President Joe Biden’s $1.9 trillion pandemic relief plan allocates $128.6 billion over the next ten years toward helping K-12 public schools cope with COVID-19, although just $6 billion of that will be spent in 2021.
A cost estimate (pdf) based on budget reconciliation recommendations of the House Committee on Education and Labor, prepared by the nonpartisan Congressional Budget Office (CBO) and released Monday, estimates that $6 billion would flow to schools in 2021. The outlays would rise to $32.1 billion each year in 2022 and 2023, before tapering off to $1.3 billion in 2028. The ten-year plan foresees no allocations under the Elementary and Secondary School Emergency Relief Fund in 2029 through 2031.
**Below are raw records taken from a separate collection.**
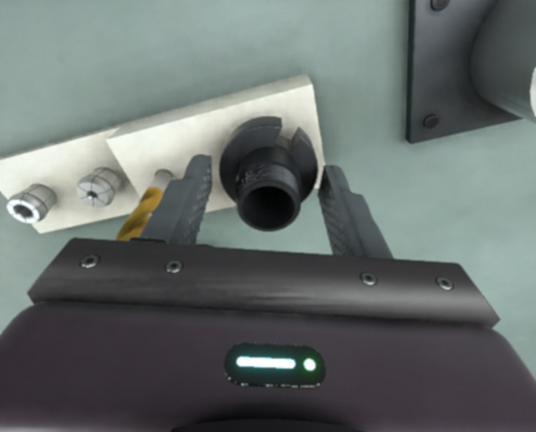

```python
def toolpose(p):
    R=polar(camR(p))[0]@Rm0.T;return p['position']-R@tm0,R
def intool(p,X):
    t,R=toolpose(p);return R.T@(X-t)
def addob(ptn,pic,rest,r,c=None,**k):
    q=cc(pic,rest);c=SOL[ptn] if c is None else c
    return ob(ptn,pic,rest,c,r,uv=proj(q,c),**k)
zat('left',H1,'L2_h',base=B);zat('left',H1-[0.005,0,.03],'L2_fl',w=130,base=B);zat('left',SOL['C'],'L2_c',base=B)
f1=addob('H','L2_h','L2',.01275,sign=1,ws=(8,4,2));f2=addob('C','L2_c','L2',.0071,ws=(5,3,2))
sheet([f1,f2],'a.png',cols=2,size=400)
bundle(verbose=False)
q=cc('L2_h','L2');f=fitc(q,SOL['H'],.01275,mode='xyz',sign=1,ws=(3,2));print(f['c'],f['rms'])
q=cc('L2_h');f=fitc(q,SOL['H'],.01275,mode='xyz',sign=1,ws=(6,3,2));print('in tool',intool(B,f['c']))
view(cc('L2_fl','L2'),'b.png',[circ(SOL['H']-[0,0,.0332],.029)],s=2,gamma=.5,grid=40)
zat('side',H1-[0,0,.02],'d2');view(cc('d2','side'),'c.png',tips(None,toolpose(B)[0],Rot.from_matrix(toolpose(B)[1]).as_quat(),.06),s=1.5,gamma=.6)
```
The relatively small outlay on pandemic-related relief for education in 2021 is because previous money, allocated under the previous round of COVID-19 relief, has not yet been spent.
“Congress previously provided nearly $31 billion for education stabilization in the Coronavirus Aid, Relief, and Economic Security (CARES) Act, enacted on March 27, 2020, and another $82 billion for this purpose in the Consolidated Appropriations Act, 2021, enacted on December 27, 2020,” CBO says in its estimate. “Because most of those funds remain to be spent, CBO anticipates that the bulk of spending of funds provided in the reconciliation recommendations would occur after 2021.”
Besides the $128.6 billion for helping K-12 public schools cope with the pandemic, the reconciliation recommendations also earmark $39.6 billion for grants to students or to defray institutional expenses related to the pandemic, under the Higher Education Emergency Relief Fund.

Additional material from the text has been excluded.